I know what you're getting at, and for things you want, I agree borrowing to buy them is financially irresponsible. Borrowing however is not always for things you want, and sometimes it's smart to do so. You never know when you may need to borrow money, so it's in your best interest to keep your credit score as high as possible. Keeping unused credit cards open after paying them off once again helps your credit score, and doesn't usually cost you a darn thing to do so.Good luck to all! -
NetAdmin2436 Member Posts: 1,076Hero,
I agree the DOLP system was not what I would do personally and I probably should have looked at another google link. I've seen so called 'financial experts' argue this system on TV many times. Anyways, I agree with you, as I said in my first post, to pay off the credit card with the highest interest rate first. It was late when i posted that and I should have looked at more links. I just choose the first one to reinforce my point about keeping accounts open.
Planet,
I hear your point, but unfortunately in today's age, credit cards and credit score are much more important that what they once were. Unless you've been living under a rock, you should know about the current housing/mortgage crisis. There's plenty of blame to go around on why this is happening, that is for sure. Mortgage companies were giving loans out left and right to 'unqualified buyers' and getting too greedy. Buyers were taking out the max and not being able to keep up there end of the bargain. Buying a house, is without a question the biggest purchase a person will ever make. Then as mentioned, a car, business start up loan, education, ect.. You absolutely positively want the best interest rate deal on your loans. Most people will have to take out a loan on there house, unless of course they are buying a trailer house or are wealthy. Your credit score typically correlate with what kind of interest rate you get on your house and other loans. Mortgage companies are now being more conservative and not just 'giving' loans away anymore. Look at countrywide. The largest mortgage company got bailed out and bought by Bank Of America because they had some of the worst regulated loans. So, I'd LOVE to see anyone with "no credit score" get a loan now-a-days.

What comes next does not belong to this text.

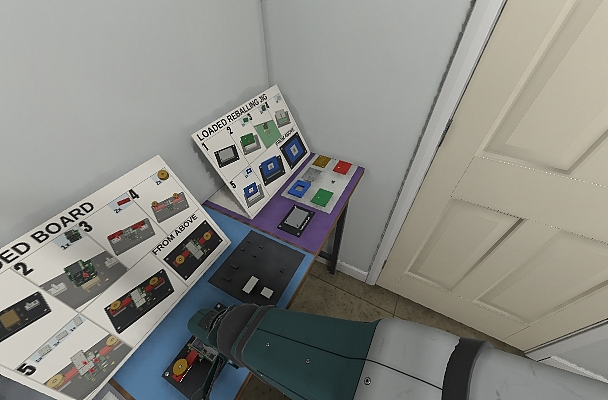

Opening or closing you old credit accounts will not put more money in your pockets, nor take money out of your pocket. Bottom line is it will affect your credit score. If you close them, your credit score can will in almost every case go down. If you keep them open, it will likely in every case raise your score.WIP: CCENT/CCNA (.....probably) -
Slowhand Mod Posts: 5,161 ModPretty much everything has been said about zeroing out your credit-debts. The only thing I can add about building your credit is the technique I'm using to build up my credit. Well, I should say, rebuilding my credit from having some bad spots on it from when I was younger and had very little money.

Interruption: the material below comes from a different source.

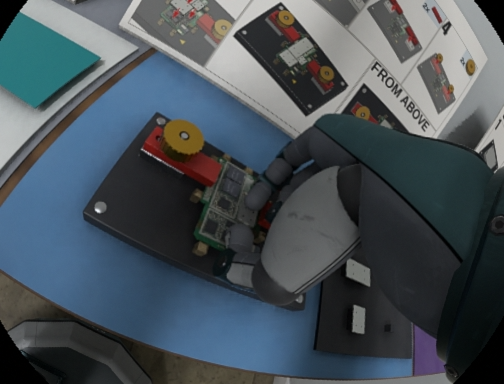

I've got one credit card at the moment, (that's not a credit/debit card,) with a $1,000 limit. I "spend" about $200 per month paying monthly bills that would normally be paid with a debit card or check, then I just pay off the balance at the end of the month; basically using the card to pay for expenses I'd be paying regardless of the method. The reason I keep a slightly higher limit than I need is in case of an emergency, like my car needing work or suddenly needing to hop a plane to see a sick relative or something like that. Little by little, I'm building up my credit, (thanks to the automatic payment I've set up through my bank, so I don't have to remember to send the credit card company a check every month).